From the Archives of Harvard Medical School

The Medical School's new dean, Robert H. Ebert, here announces the dissolution of the Department of Legal Medicine, stating that the training of medical examiners would be handled better by hospitals, and the appointment of William J. Curran, as visiting professor in health law.  

On June 30, 1967, Harvard's Department of Legal Medicine was phased out completely.  The intention was that the future training of medical examiners would become the responsibility of the pathology departments of hospitals and a different type of individual would then be found to work in the academic disciplines of both law and medicine.  The holdings of the Magrath Library were brought into the Countway Library of Medicine.  The last of the seminars in homicide investigation was given at Harvard in May 1967; the program moved to Baltimore and came under the care of the Harvard Associates in Police Science.  The Nutshell Studies were then loaned to the Medical Examiner's Office in Baltimore for use in the seminars.

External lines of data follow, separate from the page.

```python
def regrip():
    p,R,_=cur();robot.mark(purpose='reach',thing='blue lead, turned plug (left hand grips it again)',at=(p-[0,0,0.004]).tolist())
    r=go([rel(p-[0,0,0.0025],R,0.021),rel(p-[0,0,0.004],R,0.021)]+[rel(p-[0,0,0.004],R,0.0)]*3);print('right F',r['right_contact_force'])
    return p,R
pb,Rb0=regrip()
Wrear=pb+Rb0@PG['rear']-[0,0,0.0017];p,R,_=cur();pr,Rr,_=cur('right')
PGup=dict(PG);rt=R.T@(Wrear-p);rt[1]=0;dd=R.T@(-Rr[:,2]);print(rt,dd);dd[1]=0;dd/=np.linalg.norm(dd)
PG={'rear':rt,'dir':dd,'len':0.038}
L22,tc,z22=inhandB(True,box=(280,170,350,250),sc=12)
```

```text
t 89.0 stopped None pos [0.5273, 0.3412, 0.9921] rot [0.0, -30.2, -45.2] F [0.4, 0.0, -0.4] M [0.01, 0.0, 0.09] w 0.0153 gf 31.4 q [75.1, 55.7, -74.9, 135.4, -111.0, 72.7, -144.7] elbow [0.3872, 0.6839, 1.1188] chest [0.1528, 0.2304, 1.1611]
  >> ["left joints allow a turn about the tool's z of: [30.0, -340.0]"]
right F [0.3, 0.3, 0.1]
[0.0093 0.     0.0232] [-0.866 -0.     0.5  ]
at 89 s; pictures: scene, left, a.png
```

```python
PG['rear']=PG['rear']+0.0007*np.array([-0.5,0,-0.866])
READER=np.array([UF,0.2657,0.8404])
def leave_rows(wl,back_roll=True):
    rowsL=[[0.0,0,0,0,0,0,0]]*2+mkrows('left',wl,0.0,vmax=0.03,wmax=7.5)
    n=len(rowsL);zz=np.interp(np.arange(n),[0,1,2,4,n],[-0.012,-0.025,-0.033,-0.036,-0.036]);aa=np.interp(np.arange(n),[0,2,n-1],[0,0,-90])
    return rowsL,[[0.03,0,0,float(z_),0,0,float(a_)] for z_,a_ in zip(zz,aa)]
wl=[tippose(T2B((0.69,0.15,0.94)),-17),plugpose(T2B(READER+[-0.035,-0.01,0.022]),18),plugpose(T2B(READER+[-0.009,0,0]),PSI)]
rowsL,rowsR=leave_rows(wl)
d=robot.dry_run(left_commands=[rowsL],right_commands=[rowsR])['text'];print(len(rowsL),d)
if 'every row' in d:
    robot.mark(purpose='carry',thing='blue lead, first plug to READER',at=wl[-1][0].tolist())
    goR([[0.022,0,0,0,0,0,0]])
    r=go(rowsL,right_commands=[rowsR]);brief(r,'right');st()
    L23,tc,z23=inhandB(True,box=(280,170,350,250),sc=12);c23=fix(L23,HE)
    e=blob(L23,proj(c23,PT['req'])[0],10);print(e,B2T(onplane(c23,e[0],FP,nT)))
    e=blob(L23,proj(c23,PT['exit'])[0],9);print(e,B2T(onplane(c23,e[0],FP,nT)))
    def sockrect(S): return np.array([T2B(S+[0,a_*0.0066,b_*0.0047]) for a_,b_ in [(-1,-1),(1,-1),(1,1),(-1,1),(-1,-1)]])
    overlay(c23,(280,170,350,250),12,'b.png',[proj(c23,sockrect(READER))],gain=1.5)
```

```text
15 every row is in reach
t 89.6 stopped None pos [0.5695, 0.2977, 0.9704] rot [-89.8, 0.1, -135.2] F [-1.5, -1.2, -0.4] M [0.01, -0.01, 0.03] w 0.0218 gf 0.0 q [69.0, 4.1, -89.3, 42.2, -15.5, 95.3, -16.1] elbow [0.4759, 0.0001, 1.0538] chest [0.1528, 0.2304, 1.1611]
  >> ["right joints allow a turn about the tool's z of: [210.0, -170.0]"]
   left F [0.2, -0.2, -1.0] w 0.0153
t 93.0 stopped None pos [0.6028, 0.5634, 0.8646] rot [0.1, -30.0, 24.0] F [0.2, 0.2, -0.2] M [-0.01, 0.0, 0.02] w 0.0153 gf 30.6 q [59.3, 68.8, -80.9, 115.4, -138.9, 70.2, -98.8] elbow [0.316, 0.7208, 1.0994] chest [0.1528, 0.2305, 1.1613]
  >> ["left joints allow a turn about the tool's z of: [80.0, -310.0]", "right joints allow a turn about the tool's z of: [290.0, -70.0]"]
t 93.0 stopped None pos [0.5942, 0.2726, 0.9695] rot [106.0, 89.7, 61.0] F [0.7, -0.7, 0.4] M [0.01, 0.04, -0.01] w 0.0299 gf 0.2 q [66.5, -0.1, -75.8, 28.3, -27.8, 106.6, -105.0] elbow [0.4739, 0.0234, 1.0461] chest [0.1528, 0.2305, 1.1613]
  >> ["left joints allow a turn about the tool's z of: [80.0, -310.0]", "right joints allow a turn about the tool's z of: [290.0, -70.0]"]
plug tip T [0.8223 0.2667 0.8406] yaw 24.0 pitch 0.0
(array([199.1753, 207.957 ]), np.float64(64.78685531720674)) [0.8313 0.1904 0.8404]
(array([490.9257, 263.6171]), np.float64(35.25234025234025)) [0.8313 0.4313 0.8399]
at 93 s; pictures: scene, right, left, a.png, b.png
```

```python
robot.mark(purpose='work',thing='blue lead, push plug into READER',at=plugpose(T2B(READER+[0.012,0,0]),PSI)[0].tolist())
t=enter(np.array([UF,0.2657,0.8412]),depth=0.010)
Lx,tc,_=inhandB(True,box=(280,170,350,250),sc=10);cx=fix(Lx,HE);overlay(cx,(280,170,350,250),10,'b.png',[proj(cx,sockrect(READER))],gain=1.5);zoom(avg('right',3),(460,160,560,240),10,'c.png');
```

In 1968, William J. Curran (1925-1996), a legal scholar who had formerly been associated with the Department of Legal Medicine, became the Lee Professor, in a joint appointment to function as "liaison between the faculties of medicine, public health and law so that more fruitful exchanges can be made at student and faculty levels."  He held that chair until 1991 and was later succeeded by Dan W. Brock.

Robert D. Truog currently holds the Frances Glessner Lee Professorship and was named director of the Medical School's Center for Bioethics in 2014.